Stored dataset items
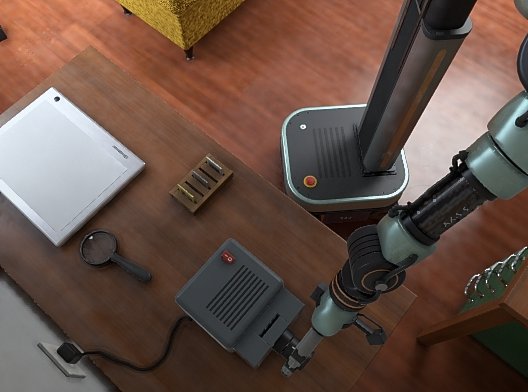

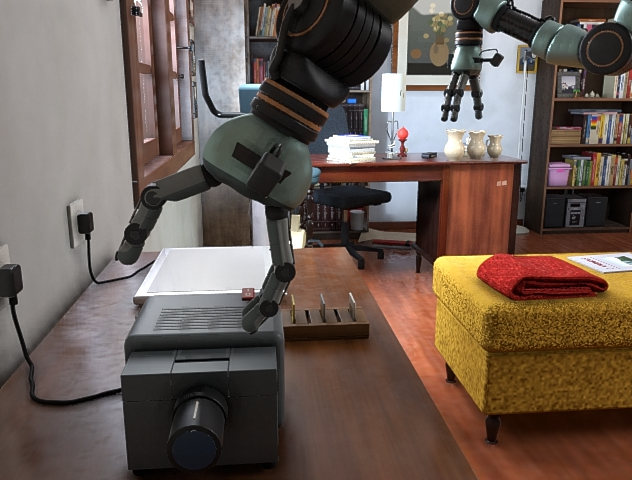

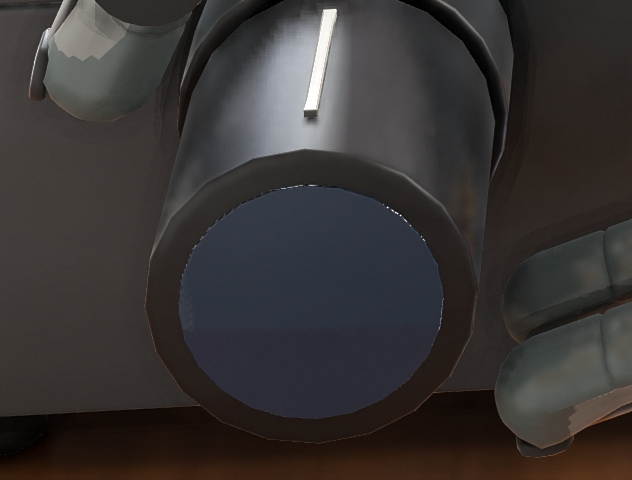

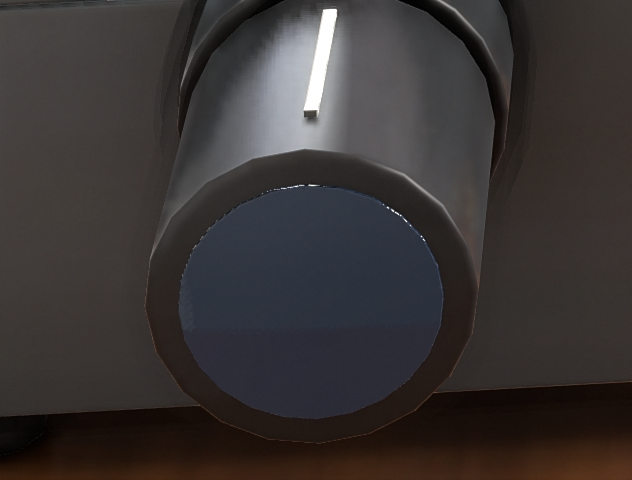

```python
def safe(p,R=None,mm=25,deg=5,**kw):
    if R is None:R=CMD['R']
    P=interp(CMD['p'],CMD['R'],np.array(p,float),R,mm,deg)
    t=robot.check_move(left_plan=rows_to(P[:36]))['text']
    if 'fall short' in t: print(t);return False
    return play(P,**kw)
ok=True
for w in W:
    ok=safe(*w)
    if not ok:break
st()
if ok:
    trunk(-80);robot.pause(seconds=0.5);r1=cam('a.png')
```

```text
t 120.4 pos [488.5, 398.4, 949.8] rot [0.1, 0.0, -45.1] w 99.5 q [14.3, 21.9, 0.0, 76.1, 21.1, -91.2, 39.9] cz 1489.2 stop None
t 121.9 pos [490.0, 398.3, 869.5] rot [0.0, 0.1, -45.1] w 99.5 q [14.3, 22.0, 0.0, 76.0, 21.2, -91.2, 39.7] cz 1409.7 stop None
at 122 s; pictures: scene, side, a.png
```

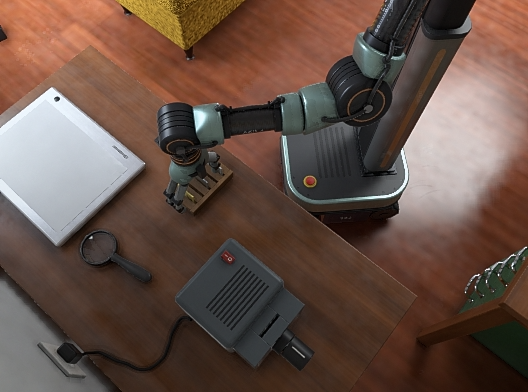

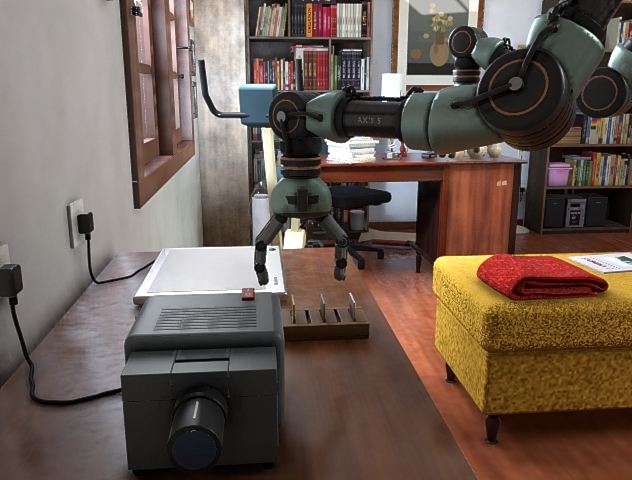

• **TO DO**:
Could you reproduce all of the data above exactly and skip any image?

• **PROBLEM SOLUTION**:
```python
def safe(p,R=None,mm=25,deg=5,**kw):
    if R is None:R=CMD['R']
    P=interp(CMD['p'],CMD['R'],np.array(p,float),R,mm,deg)
    t=robot.check_move(left_plan=rows_to(P[:36]))['text']
    if 'fall short' in t: print(t);return False
    return play(P,**kw)
ok=True
for w in W:
    ok=safe(*w)
    if not ok:break
st()
if ok:
    trunk(-80);robot.pause(seconds=0.5);r1=cam('a.png')
```

```text
t 120.4 pos [488.5, 398.4, 949.8] rot [0.1, 0.0, -45.1] w 99.5 q [14.3, 21.9, 0.0, 76.1, 21.1, -91.2, 39.9] cz 1489.2 stop None
t 121.9 pos [490.0, 398.3, 869.5] rot [0.0, 0.1, -45.1] w 99.5 q [14.3, 22.0, 0.0, 76.0, 21.2, -91.2, 39.7] cz 1409.7 stop None
at 122 s; pictures: scene, side, a.png
```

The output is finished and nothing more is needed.